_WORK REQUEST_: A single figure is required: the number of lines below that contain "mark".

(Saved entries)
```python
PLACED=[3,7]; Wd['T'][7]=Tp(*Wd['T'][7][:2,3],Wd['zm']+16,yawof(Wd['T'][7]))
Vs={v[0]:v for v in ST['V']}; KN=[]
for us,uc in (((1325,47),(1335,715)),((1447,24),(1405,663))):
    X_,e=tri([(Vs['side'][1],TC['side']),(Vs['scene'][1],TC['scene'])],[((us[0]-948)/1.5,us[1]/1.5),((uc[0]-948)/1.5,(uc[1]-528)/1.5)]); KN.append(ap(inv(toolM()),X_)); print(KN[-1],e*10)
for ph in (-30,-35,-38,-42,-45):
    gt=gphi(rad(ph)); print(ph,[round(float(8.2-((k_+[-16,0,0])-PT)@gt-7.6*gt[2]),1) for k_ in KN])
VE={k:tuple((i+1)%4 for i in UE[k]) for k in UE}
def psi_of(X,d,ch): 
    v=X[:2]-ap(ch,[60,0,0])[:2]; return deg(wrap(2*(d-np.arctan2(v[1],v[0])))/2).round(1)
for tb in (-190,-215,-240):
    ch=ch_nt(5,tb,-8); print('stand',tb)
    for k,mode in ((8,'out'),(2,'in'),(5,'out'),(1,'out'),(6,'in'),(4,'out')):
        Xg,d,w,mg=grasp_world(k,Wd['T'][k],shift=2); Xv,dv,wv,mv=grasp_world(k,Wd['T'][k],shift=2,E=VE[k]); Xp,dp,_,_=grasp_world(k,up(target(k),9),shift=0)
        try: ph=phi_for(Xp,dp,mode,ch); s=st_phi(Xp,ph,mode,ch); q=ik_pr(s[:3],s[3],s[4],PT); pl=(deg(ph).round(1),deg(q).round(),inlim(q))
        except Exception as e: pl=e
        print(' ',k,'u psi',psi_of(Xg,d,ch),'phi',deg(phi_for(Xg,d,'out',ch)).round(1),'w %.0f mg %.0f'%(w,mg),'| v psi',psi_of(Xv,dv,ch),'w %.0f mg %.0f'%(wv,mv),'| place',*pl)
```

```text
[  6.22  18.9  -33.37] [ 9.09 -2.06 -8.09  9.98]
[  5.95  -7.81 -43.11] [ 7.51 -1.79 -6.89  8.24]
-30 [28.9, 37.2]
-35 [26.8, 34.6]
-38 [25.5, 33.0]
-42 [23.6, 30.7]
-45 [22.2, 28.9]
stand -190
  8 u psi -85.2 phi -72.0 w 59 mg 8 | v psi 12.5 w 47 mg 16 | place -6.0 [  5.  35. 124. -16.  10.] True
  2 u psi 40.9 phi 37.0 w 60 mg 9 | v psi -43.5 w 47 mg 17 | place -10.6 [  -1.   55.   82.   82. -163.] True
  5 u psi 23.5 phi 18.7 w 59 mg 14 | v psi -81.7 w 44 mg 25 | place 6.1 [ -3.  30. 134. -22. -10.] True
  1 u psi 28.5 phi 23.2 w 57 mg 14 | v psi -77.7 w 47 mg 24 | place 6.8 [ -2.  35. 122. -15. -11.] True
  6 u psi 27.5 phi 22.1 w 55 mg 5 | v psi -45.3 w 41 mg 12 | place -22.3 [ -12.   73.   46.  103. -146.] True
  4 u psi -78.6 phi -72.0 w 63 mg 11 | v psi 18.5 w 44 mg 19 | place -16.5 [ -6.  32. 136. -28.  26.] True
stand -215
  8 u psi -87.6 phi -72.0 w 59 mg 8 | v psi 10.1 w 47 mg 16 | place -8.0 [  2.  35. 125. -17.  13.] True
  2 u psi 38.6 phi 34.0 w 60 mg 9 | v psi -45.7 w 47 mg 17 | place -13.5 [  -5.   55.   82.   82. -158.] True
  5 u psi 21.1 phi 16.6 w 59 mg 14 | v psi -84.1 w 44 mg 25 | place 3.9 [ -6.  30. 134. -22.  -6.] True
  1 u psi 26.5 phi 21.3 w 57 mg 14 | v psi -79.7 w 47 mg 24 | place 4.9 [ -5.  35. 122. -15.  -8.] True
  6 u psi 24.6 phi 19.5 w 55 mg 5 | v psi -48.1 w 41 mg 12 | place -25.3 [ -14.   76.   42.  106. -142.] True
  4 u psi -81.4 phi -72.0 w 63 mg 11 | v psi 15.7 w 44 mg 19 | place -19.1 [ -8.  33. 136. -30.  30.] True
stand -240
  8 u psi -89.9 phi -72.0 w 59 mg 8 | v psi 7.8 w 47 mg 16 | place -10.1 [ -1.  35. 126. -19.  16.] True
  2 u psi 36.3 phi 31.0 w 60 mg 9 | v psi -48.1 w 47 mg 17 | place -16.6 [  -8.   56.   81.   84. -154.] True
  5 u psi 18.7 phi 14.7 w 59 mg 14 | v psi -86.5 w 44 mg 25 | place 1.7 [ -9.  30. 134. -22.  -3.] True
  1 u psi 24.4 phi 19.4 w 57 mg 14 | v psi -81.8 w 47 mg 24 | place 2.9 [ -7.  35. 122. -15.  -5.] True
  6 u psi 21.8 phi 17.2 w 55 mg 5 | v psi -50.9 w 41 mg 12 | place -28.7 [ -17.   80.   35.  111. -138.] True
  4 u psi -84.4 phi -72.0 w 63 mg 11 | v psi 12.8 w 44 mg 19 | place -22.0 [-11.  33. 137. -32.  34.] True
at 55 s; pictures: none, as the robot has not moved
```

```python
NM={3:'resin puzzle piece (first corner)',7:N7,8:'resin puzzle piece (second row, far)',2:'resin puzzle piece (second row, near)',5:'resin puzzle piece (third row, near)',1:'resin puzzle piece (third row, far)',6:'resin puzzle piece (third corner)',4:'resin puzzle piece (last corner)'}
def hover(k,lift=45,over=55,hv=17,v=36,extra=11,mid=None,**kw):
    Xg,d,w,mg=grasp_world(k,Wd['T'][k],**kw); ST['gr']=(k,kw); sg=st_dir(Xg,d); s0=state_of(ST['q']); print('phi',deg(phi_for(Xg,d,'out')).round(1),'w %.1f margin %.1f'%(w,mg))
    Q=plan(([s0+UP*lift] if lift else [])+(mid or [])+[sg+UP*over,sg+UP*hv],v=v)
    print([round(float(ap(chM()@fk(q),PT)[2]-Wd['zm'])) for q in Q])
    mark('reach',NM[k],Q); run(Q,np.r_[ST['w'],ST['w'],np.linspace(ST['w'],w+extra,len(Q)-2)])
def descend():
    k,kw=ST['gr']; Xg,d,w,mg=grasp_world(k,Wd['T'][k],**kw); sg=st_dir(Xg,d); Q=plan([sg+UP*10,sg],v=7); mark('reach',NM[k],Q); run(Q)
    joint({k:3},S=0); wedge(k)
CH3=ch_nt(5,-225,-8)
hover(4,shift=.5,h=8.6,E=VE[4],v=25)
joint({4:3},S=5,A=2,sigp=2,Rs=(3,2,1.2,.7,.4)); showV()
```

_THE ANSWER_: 2